Devant des magistrats, des enquêteurs et des représentants d’institutions européennes et internationales d’une trentaine de pays Eric Dupond-Moretti a déclaré : “Ces groupes criminels interconnectés disposent de ressources infinies, souvent indécelables, et recourent à des moyens de moins en moins dissimulés, par le biais de stratégies destinées directement à intimider et à déstabiliser nos fonctionnements démocratiques.”
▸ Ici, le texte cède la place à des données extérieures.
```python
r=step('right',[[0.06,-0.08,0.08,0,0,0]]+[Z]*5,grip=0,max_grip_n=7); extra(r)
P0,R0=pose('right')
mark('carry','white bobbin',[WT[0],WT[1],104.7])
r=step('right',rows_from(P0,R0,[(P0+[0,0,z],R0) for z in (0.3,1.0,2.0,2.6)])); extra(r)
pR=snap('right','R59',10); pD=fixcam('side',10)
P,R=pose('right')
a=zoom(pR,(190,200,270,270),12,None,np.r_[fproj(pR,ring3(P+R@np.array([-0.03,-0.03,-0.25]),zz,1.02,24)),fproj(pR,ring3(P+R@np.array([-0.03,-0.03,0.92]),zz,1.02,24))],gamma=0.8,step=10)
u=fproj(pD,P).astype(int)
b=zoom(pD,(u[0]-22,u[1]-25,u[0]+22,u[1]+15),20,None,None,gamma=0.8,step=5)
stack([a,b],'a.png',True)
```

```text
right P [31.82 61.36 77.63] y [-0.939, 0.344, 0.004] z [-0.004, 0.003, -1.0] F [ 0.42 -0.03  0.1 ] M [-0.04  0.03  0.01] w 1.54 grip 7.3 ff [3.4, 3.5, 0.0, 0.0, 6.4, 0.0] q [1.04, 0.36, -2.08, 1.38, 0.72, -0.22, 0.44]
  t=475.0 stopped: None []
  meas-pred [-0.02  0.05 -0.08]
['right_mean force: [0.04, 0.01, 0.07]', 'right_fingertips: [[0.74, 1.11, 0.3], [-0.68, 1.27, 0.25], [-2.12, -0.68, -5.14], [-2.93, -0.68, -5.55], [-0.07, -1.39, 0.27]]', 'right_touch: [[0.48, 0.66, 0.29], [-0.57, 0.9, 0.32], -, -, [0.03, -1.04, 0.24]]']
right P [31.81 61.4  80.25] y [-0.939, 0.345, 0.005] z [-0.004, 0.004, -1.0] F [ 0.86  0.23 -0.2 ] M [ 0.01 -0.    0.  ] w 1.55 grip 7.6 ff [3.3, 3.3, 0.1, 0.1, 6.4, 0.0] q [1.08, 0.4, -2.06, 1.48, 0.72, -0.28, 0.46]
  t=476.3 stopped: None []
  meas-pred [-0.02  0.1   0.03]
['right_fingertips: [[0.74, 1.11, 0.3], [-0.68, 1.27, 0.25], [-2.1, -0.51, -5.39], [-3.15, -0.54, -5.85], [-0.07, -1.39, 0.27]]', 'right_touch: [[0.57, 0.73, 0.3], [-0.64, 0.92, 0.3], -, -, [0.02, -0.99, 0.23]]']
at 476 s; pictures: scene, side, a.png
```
Il concède : “si les signaux d’alerte ont progressivement été intégrés en matière de lutte contre le terrorisme, nous avons tardé à prendre conscience que la menace était tout aussi sérieuse en matière de lutte contre le crime organisé parce que celui-ci est par définition insidieux et souvent dissimulé.” “Nous ne nous laisserons pas déstabiliser et nous garderons l’ascendant”, a-t-il assuré.
Vers un renforcement du dispositif d’aide aux repentis ?
Pour ce faire, Eric Dupond-Moretti avance une stratégie “d’entraves et d’enquête internationales” reposant sur “trois piliers”. Le premier réside en la “spécialisation des acteurs”. Il rappelle ainsi la création, en 2004, des juridictions interrégionales spécialisées (Jirs) pour “assurer le traitement des dossiers de grande complexité”, “renforcées par la création de la juridiction nationale de lutte contre le crime organisé”.
Le deuxième pilier consiste en “l’anticipation”. “Il nous faut anticiper les évolutions de leurs méthodes et de leurs domaines d’actions”, défend le ministre de la Justice. “Parce que cette criminalité organisée passe par la traque des flux financiers qu’elle engendre et la captation des biens mobiliers et immobiliers qu’ils génèrent. À cet égard, il faut vite aboutir sur les travaux en cours sur la directive pour le gel et la confiscation des produits du crime.” De plus, en matière d’anticipation, “la France réfléchit elle-même au renforcement de son dispositif d’aide aux repentis.”
Troisième et dernier pilier : “la coopération internationale”. “Ces groupes criminels agissent dans le cadre international. La coopération judiciaire et policière internationale doit elle aussi impérativement être fluide et intense”, défend le garde des Sceaux.
Quelle suite ?
Si le collectif anti-mafia Massimu Susini salue ces annonces dans un communiqué daté du 29 avril, il indique dans le même temps “attendre de voir quelle suite leur sera donnée.”
L’organisation rappelle qu’un rapport en la matière sera présenté par le conseil exécutif de Corse lors d’une session de l’Assemblée de Corse, fin juin. Le document fait suite à aux travaux de commissions auxquels le collectif prend part et pourrait, selon ce dernier, “faire de la Corse le fer de lance de la revendication d'une uniformisation du cadre normatif européen en termes de lutte contre la mafia en y inscrivant la nécessité du renforcement de la loi.”
Ce renforcement comprend : le délit d’association mafieuse ; la confiscation obligatoire des avoirs en cas de condamnation pénale ; la confiscation de prévention ; l’ouverture du statut de repenti aux auteurs ou complices de crimes de sang ; des cours d’Assises avec magistrats spécialisés pour les assassinats commis par la mafia.
De son côté, le second collectif anti-mafia insulaire, A maffia no, a vita iè, écrit dans un communiqué : “Deux éléments importants dans ces déclarations : renforcement du dispositif du repenti, et préparation d'une directive européenne sur la confiscation de biens mafieux sans condamnation. Le tout s'inspirant donc du code pénal italien qui contient ces dispositions. Dupond-Moretti annonce qu'il se rend la semaine prochaine à Milan pour enrichir sa réflexion. Nous lui conseillons de demander à son homologue transalpin de lui indiquer les effets de la clé de voûte de leur dispositif pénal : le délit mafieux."